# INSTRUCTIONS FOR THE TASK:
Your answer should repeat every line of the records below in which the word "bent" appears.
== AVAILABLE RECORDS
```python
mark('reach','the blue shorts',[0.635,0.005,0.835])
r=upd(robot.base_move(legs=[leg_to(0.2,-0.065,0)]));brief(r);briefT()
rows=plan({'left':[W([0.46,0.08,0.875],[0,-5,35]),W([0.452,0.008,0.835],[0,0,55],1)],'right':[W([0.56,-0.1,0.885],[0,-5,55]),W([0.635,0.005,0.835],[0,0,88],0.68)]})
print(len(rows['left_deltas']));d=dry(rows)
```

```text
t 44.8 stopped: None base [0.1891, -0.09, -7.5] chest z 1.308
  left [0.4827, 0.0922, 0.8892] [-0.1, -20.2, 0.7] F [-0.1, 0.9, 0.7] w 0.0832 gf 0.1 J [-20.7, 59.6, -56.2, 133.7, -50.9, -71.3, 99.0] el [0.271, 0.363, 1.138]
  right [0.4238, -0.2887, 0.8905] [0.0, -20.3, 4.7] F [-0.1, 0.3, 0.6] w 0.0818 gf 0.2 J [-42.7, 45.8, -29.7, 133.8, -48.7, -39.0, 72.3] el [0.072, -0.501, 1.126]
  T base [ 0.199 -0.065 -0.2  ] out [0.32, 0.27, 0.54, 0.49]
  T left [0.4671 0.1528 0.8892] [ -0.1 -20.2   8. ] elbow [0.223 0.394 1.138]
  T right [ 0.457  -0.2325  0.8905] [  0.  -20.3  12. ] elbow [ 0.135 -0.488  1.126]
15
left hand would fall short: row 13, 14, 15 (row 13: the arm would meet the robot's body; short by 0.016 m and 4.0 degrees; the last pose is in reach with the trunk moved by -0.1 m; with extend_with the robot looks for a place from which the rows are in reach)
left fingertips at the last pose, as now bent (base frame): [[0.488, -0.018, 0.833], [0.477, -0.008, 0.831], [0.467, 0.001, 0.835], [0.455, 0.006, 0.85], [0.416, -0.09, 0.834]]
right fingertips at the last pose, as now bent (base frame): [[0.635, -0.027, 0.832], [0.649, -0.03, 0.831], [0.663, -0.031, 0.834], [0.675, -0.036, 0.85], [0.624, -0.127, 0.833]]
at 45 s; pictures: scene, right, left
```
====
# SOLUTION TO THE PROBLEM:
left fingertips at the last pose, as now bent (base frame): [[0.488, -0.018, 0.833], [0.477, -0.008, 0.831], [0.467, 0.001, 0.835], [0.455, 0.006, 0.85], [0.416, -0.09, 0.834]]
right fingertips at the last pose, as now bent (base frame): [[0.635, -0.027, 0.832], [0.649, -0.03, 0.831], [0.663, -0.031, 0.834], [0.675, -0.036, 0.85], [0.624, -0.127, 0.833]]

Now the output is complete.